Statutory PAYGO and Budget Reconciliation Legislation

Statutory PAYGO and Budget Reconciliation Legislation
June 12, 2025 (IN12564)

This Insight provides a brief overview of statutory PAYGO, its application to reconciliation legislation, and the ways in which it has been addressed in relation to previously enacted budget reconciliation legislation.

Overview of PAYGO

In February 2010, the Statutory Pay-As-You-Go Act of 2010 (P.L. 111-139) was enacted establishing a budget enforcement mechanism commonly referred to as "Statutory PAYGO." According to Section 2 of the act, it is generally intended to "enforce a rule of budget neutrality on new revenue and direct spending legislation" based on the net effect of all such legislation on cumulative deficits over five- and 10-year periods. To enforce Statutory PAYGO, the Office of Management and Budget (OMB) is required to record the budgetary effects of newly enacted revenue and direct spending legislation on two separate scorecards: one that covers a five-year period and one that covers a 10-year period. The budgetary effect of PAYGO measures is determined by statements inserted into the Congressional Record by the chairmen of the House and Senate Budget Committees and referenced in the text of the measures. If this procedure is not followed, the budgetary effect of the measure is determined by OMB.
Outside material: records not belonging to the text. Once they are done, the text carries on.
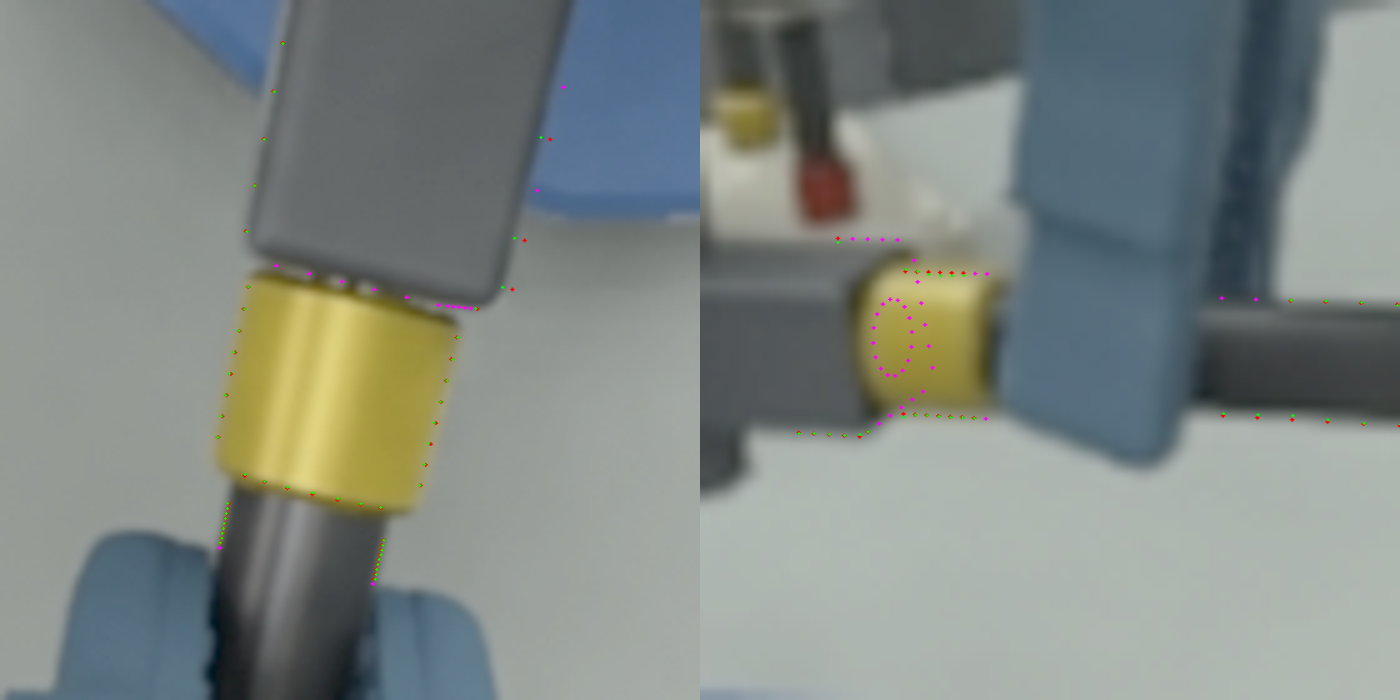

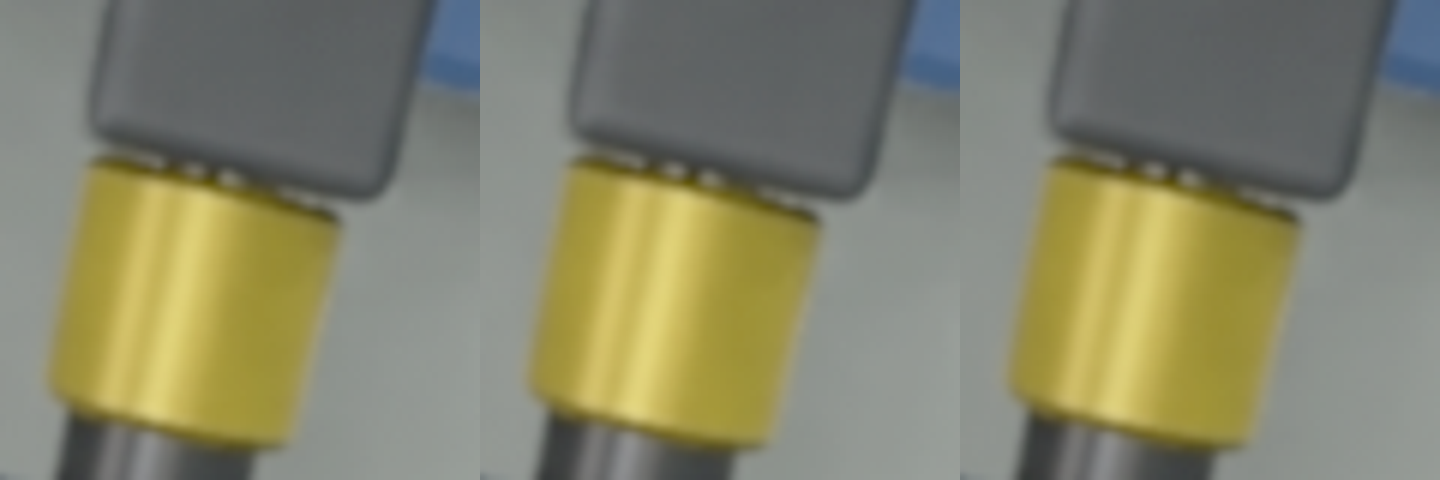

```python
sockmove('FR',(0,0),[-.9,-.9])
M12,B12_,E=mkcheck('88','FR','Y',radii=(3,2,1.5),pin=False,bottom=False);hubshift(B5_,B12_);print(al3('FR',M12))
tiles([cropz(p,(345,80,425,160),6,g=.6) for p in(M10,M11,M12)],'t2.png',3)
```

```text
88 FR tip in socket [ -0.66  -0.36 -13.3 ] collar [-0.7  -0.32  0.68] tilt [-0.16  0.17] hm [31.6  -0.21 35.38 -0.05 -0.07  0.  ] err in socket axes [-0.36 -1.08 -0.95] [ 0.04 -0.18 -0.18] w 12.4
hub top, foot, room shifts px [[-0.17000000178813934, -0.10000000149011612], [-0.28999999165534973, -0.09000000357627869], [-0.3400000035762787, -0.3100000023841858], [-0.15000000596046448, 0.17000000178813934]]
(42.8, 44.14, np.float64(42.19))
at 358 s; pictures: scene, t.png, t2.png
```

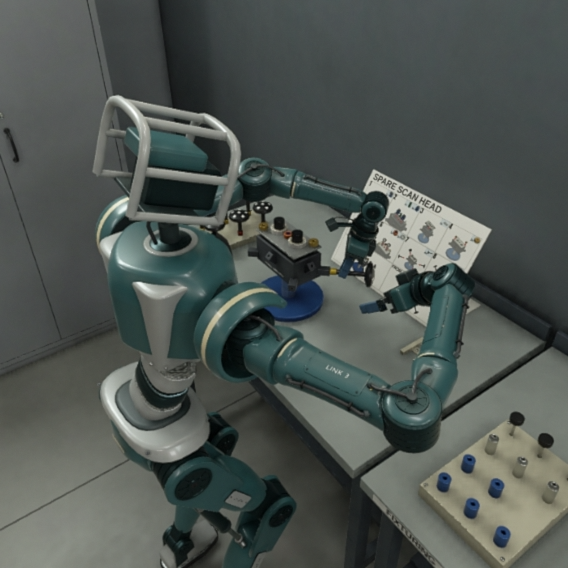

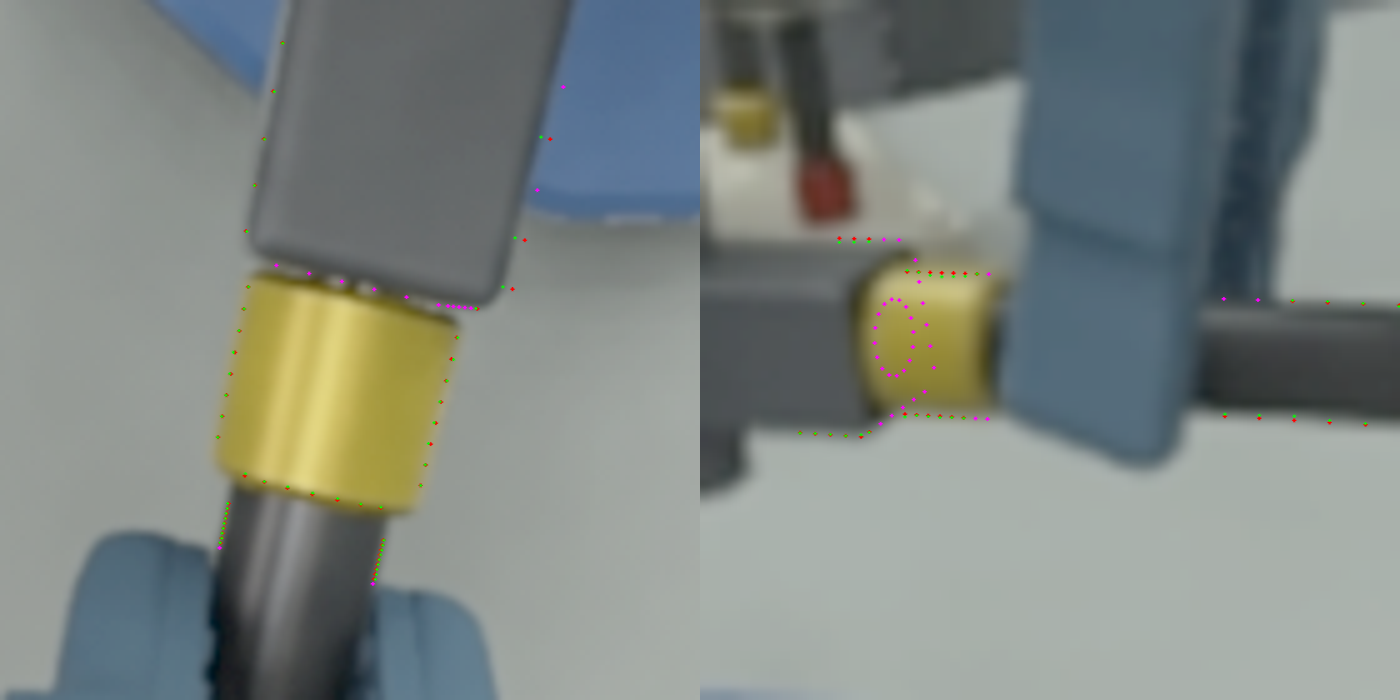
Each year, OMB is required to issue an annual PAYGO report not later than 14 days (excluding weekends and holidays) after Congress adjourns to end a session. If the net effect of all PAYGO legislation is an increase in the deficit, the President must issue a sequestration order that automatically implements across-the-board cuts to non-exempt direct spending programs to compensate for the amount of the debit. Section 11 of the act exempts some direct spending programs and activities from sequestration, such as Social Security and Medicaid. Medicare is limited to a 4% cut. (To see a list of non-exempt direct spending programs that might be affected by sequestration under Statutory PAYGO, see the this OMB report to Congress for FY2026.)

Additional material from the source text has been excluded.